Damned to Eternity
- Author: Adam Pitluk
- Subjects: James Scott
- Genres: Non-fiction, crime
- Publisher: Da Capo Press
- ISBN: 978-0-306-81527-0

= Damned to Eternity =

2007 non-fiction crime book by Adam Pitluk

Damned to Eternity is a 2007 book about the criminal conviction of James Scott, who was found guilty of damaging a levee in 1993, causing flooding.

It was written by journalist and academic Adam Pitluk.

== Publication ==
Damned to Eternity was written by Adam Pitluk who was previously a Time magazine reporter and who also wrote Standing Eight: The Inspiring Story of Jesus “El Matador” Chavez, Who Became Lightweight Champion of the World, (2006).

The book was published by Da Capo Press in 2007.

== Synopsis ==
The book is about James Scott, who was convicted of damaging a levee on the Mississippi River at West Quincy, Missouri exacerbating the Great Flood of 1993. Scott is described as a man with an alcohol problem who worked at Burger King. The book documents his mental illness and childhood school arson. As an adult, Scott volunteered to respond to the flooding but often neglected his duties. After he reported some damage to a levee, Scott was accused of causing the damage, before being found guilty.

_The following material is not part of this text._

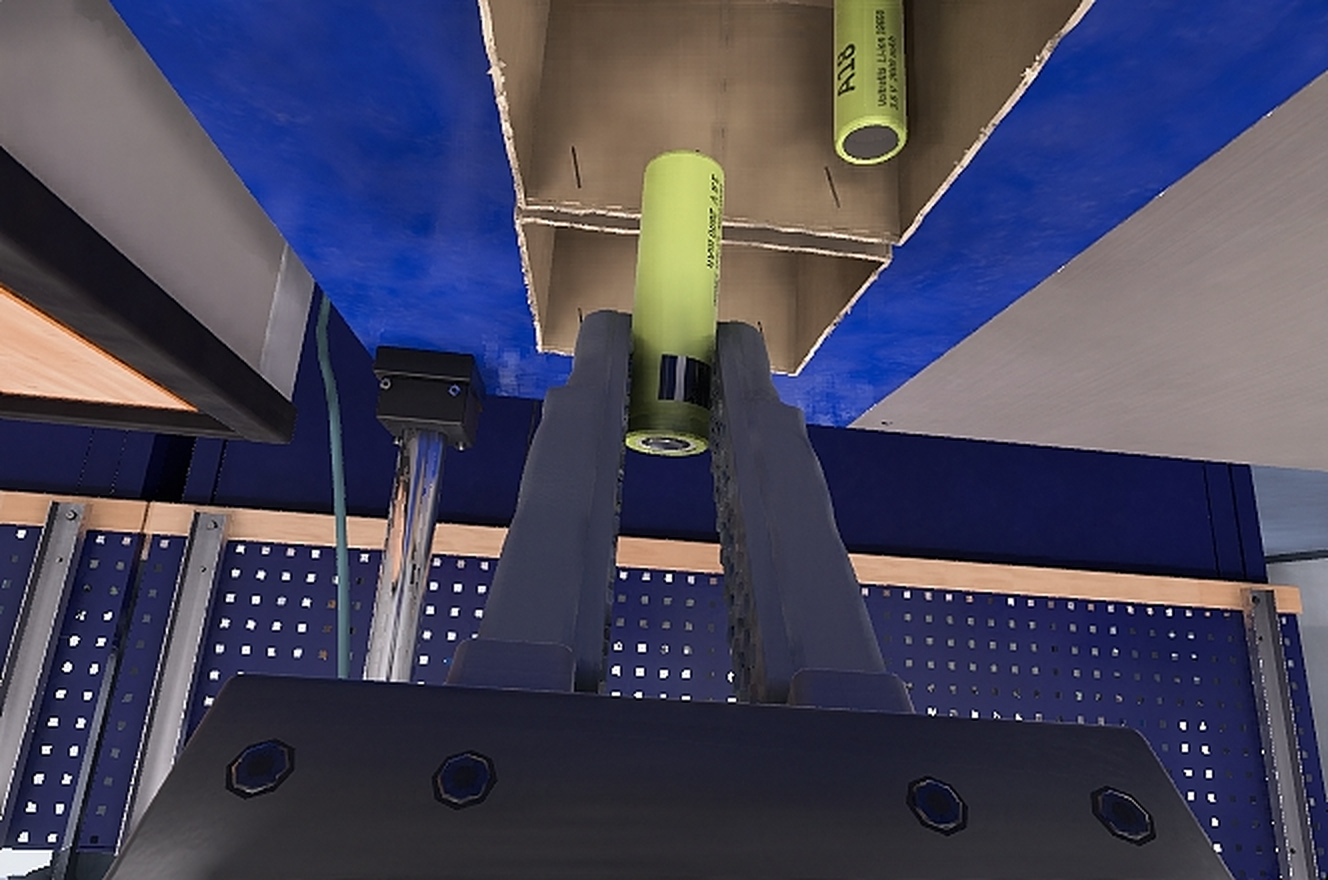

The book hints at a possible miscarriage of justice but does not strongly advocate for Scott's guilt or innocence.

== Critical reception and aftermath ==
Noting that the book neither attempts to convince readers of Scott's guilt or innocence, Kirkus Reviews described it as "comprehensive but halfhearted." Publishers Weekly commended the author for doing a "superb job." The Star Tribune described the book as compelling.

In 2022, Pitluk contributed to the Vice News documentary Overlooked, which followed up on the issues featured in the book.